We investigate the multiplicity properties of 408 B-type stars observed in the 30 Doradus region of the Large Magellanic Cloud with multi-epoch spectroscopy from the VLT-FLAMES Tarantula Survey (VFTS). We use a cross-correlation method to estimate relative radial velocities from the helium and metal absorption lines for each of our targets. Objects with significant radial-velocity variations (and with an amplitude larger than 16 km/s) are classified as spectroscopic binaries. We find an observed spectroscopic binary fraction (defined by periods of <10^3.5 d and mass ratios >0.1) for the B-type stars, f_B(obs) = 0.25 +/- 0.02, which appears constant across the field of view, except for the two older clusters (Hodge 301 and SL 639). These two clusters have significantly lower fractions of 0.08 +/- 0.08 and 0.10 +/- 0.09, respectively.

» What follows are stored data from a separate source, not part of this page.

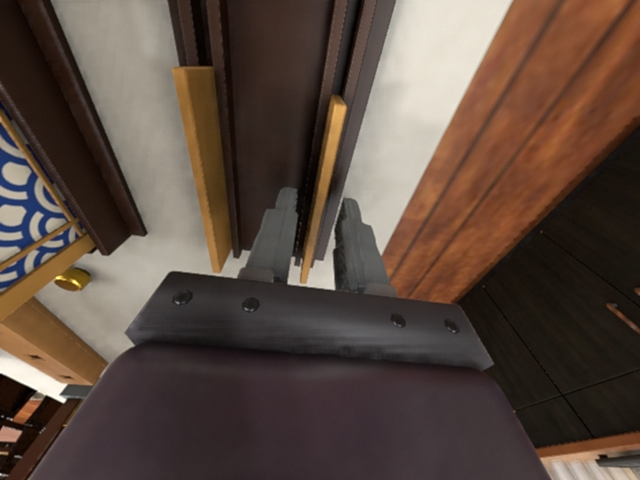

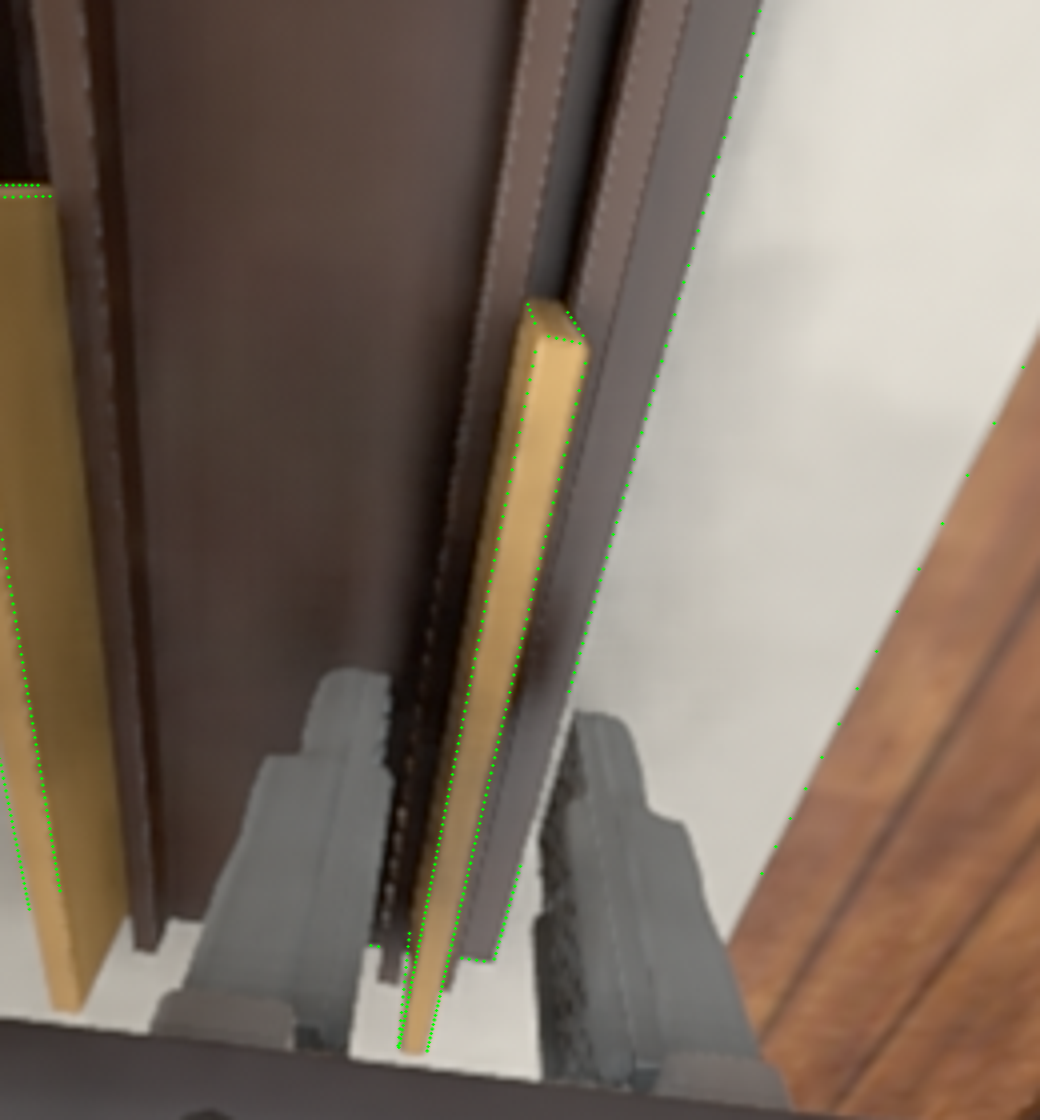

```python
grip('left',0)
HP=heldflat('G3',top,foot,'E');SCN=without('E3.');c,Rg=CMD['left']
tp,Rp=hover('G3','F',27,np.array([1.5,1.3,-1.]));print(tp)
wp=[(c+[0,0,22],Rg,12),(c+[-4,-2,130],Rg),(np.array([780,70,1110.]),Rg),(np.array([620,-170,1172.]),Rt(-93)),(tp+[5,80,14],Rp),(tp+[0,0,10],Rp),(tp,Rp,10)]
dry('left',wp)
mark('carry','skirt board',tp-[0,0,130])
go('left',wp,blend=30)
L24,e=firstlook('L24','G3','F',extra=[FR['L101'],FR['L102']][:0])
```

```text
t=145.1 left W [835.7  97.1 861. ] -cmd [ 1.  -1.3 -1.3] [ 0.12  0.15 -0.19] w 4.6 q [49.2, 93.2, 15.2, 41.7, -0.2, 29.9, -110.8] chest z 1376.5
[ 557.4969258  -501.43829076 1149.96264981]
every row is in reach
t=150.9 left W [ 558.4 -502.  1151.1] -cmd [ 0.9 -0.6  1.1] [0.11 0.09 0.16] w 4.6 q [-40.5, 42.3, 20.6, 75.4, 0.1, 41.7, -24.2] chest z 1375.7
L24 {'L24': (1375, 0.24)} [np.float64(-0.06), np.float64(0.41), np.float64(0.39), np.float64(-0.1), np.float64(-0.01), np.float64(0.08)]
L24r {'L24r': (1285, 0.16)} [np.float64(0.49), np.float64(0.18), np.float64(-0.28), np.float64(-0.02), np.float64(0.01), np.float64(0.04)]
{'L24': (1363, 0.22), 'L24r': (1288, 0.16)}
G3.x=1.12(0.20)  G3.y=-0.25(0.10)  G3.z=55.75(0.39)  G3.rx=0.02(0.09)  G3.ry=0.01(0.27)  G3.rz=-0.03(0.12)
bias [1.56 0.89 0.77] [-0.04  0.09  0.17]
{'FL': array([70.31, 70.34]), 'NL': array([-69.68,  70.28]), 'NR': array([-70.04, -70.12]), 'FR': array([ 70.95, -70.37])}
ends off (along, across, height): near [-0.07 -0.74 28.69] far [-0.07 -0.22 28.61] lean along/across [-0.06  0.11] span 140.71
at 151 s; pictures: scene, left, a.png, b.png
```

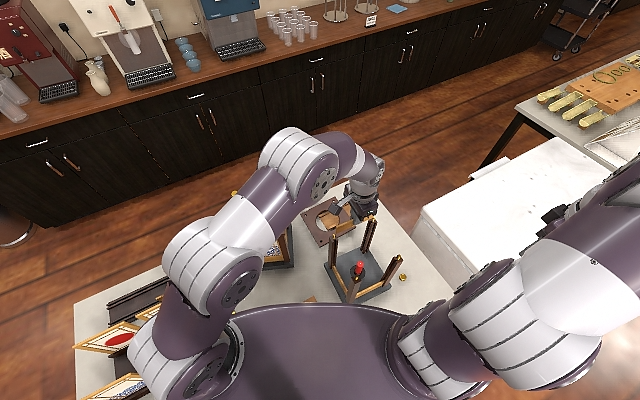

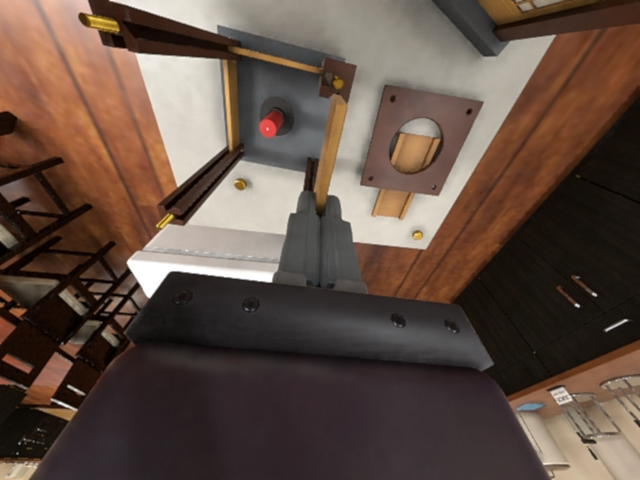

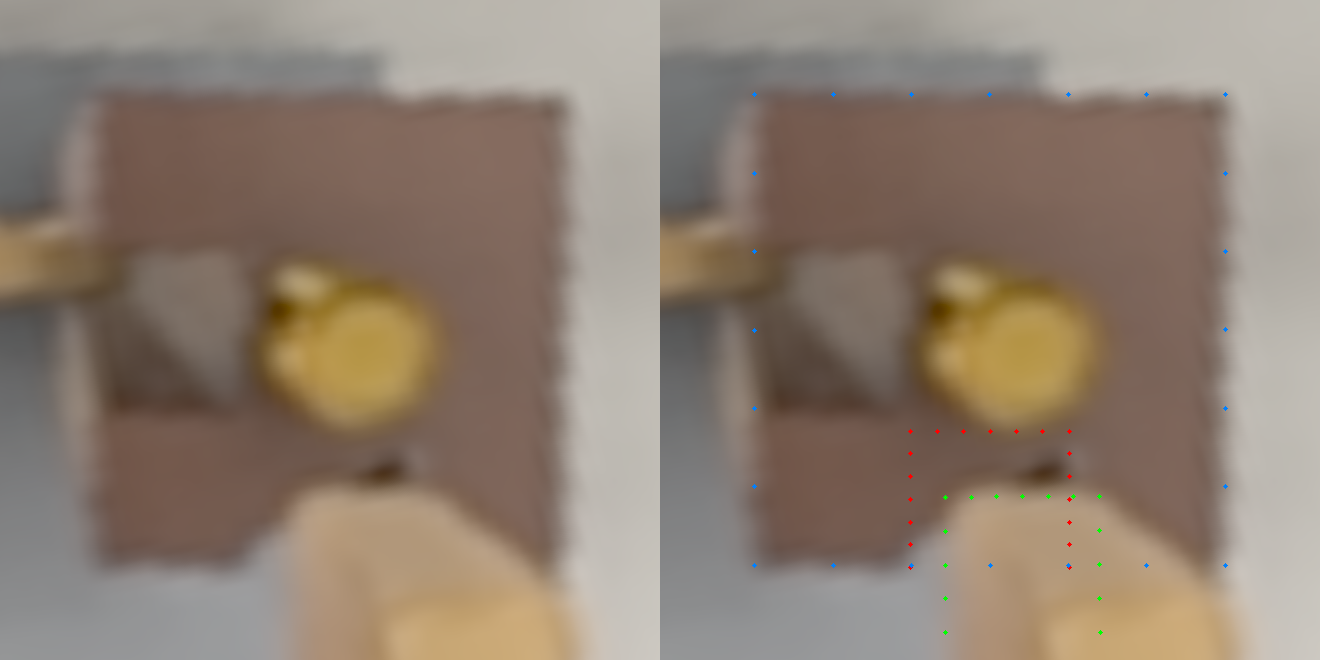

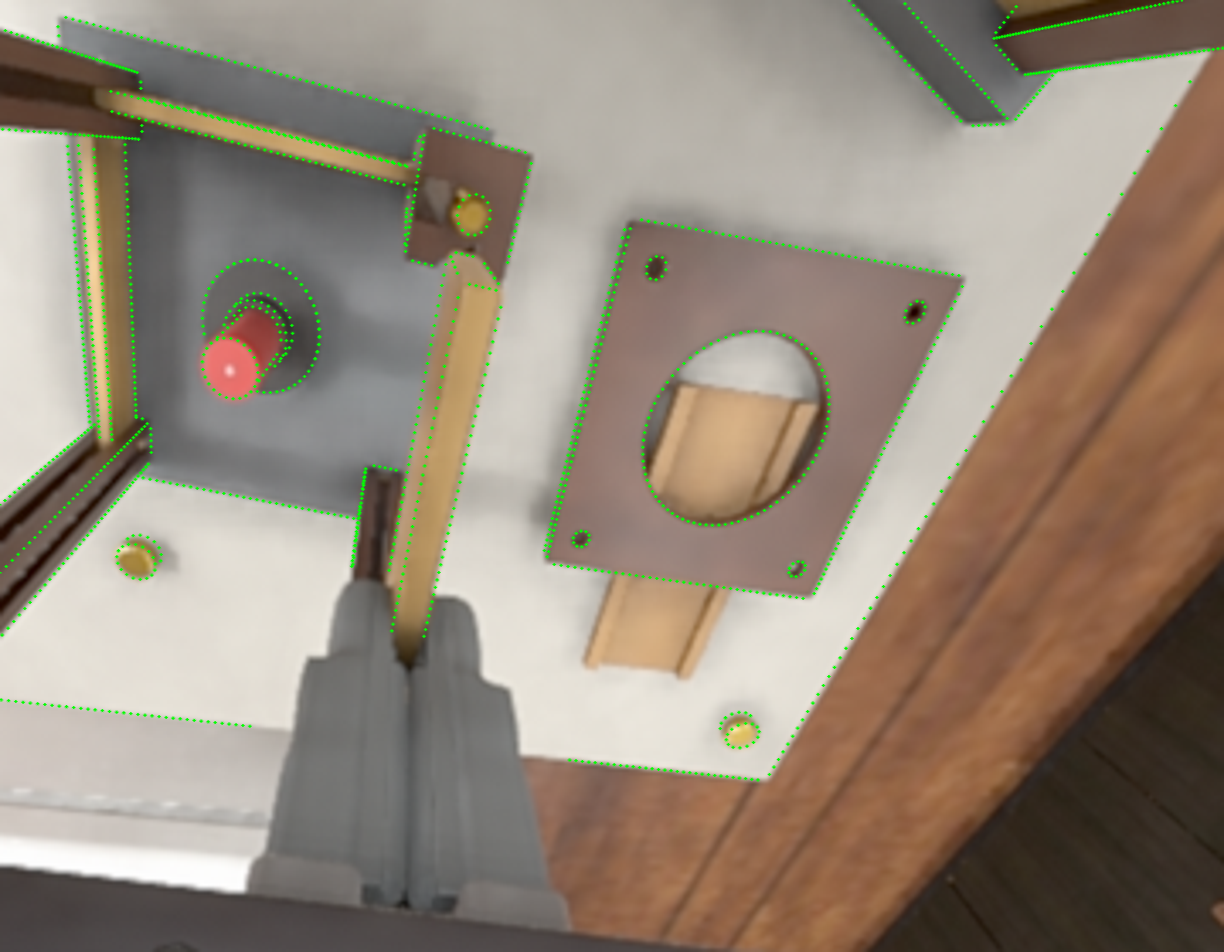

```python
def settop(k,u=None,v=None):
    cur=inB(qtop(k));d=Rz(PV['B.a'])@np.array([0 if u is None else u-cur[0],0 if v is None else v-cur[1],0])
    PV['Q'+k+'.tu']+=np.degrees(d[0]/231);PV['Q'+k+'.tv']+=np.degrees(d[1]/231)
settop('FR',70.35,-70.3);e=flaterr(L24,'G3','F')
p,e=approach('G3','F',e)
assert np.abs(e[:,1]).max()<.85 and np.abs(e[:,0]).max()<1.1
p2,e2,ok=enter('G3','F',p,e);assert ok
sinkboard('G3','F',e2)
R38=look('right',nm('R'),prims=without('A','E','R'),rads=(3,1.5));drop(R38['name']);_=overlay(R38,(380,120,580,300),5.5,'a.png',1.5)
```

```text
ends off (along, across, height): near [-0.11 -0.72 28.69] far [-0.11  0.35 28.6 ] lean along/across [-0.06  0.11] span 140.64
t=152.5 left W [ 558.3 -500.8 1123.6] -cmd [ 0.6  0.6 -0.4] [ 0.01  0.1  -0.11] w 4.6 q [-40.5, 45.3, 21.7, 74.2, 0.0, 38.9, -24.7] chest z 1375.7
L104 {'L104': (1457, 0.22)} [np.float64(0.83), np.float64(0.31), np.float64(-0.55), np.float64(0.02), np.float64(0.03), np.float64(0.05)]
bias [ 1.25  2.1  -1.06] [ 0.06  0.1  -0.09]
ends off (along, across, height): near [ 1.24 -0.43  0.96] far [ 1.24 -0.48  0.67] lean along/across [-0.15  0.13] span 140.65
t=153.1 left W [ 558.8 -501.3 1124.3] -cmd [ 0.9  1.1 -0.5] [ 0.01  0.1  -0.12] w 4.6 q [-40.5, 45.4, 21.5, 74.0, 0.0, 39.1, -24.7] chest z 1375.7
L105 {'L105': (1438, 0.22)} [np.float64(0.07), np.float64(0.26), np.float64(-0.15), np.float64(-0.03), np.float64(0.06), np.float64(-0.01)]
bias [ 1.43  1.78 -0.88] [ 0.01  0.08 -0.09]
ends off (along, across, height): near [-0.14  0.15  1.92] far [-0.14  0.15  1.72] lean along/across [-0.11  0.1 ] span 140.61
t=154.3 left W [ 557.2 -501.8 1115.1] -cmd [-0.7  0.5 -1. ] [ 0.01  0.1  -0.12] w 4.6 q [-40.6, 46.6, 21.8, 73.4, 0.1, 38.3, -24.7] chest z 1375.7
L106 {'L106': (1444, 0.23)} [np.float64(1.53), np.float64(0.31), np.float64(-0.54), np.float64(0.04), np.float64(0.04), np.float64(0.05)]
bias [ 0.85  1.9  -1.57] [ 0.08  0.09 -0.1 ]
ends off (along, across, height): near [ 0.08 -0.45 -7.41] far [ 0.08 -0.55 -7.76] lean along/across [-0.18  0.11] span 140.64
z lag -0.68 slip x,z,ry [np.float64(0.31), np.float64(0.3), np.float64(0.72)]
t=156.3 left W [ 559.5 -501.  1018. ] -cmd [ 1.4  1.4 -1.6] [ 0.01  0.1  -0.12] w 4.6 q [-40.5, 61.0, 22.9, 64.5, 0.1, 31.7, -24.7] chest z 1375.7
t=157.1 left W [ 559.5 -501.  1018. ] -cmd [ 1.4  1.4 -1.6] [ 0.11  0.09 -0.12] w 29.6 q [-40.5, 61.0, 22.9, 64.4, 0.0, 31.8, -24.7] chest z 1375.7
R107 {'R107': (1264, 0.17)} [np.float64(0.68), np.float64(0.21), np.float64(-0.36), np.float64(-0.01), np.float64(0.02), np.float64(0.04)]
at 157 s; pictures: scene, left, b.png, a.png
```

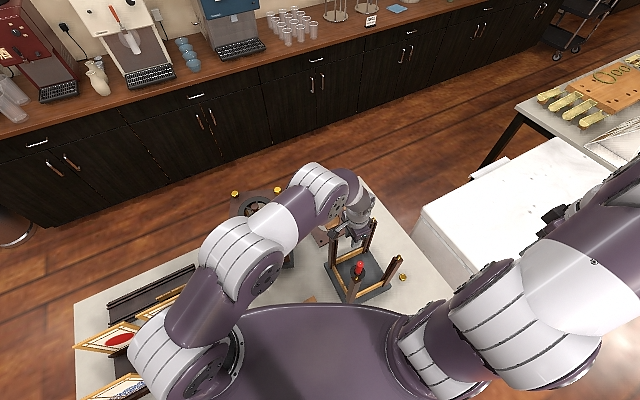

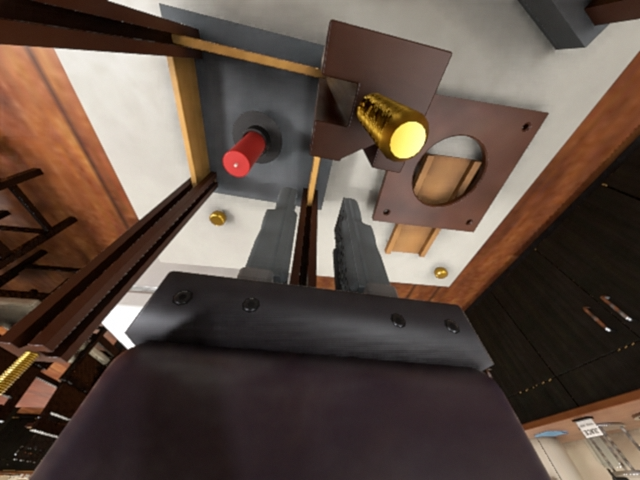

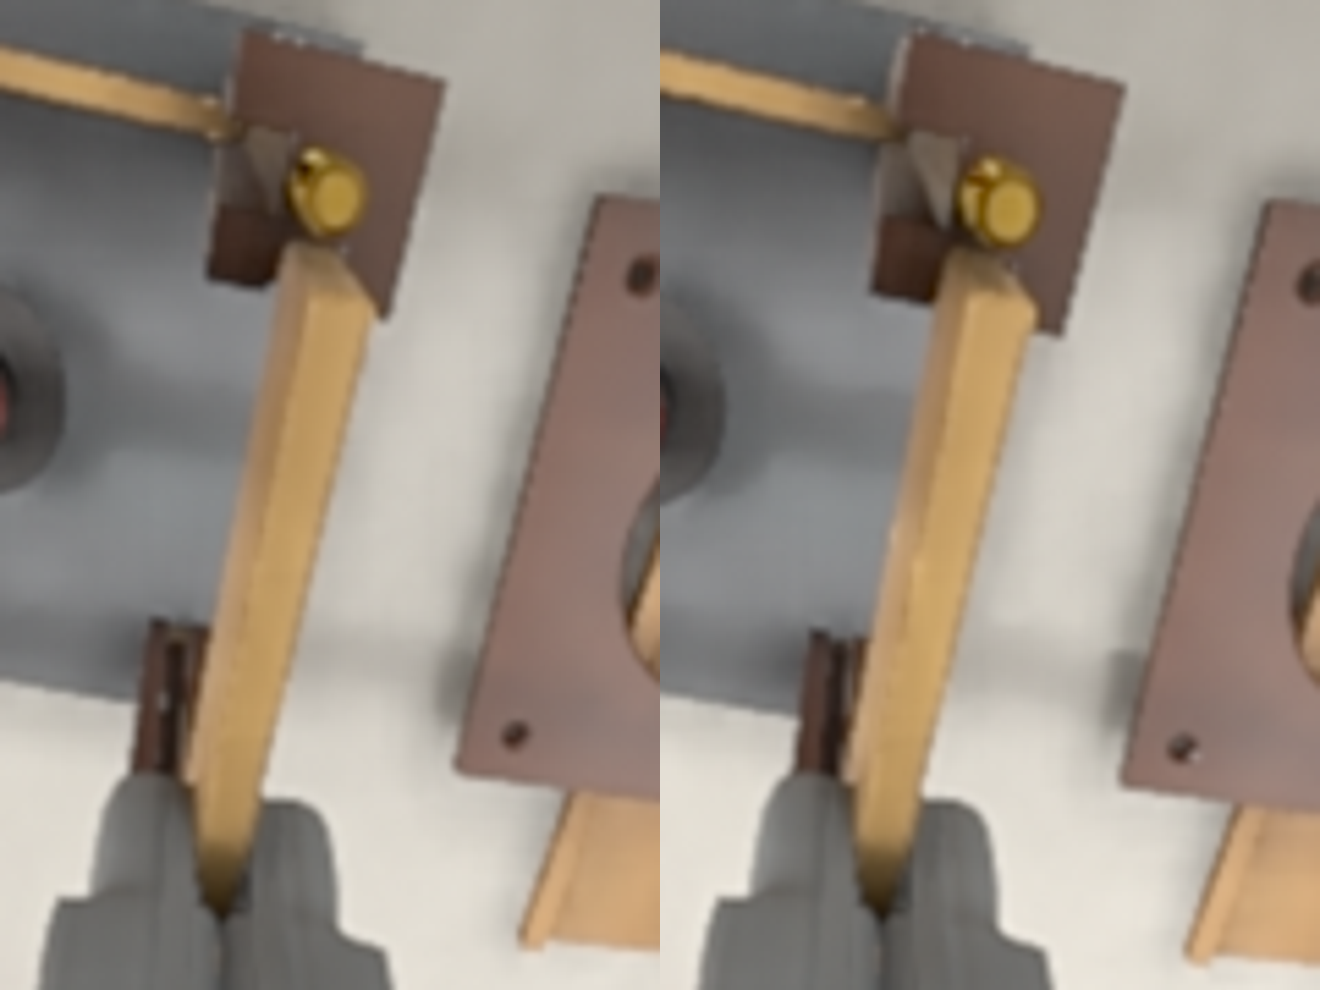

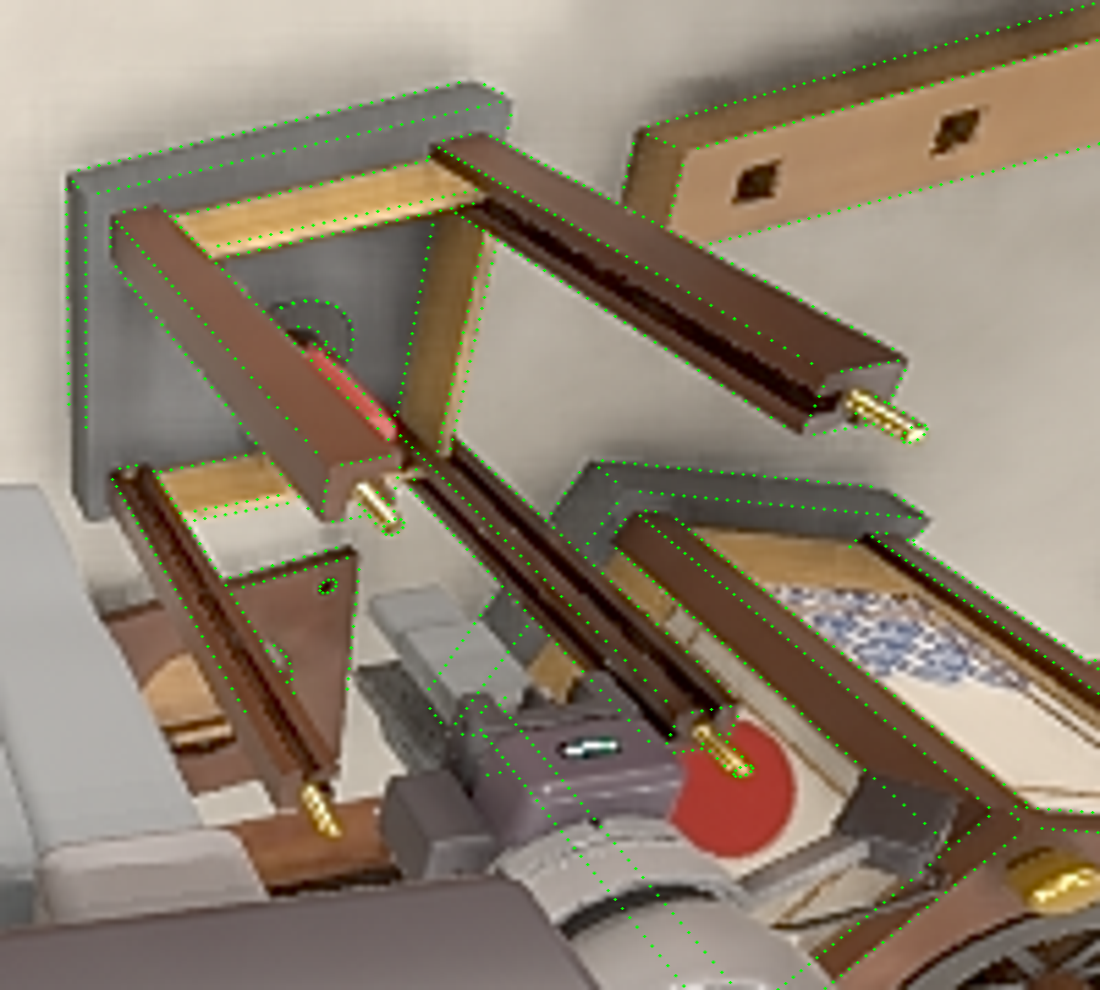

Using synthetic populations and a model of our observed epochs and their potential biases, we constrain the intrinsic multiplicity properties of the dwarf and giant (i.e. relatively unevolved) B-type stars in 30 Dor. We obtain a present-day binary fraction f_B(true) = 0.58 +/- 0.11, with a flat period distribution. Within the uncertainties, the multiplicity properties of the B-type stars agree with those for the O stars in 30 Dor from the VFTS.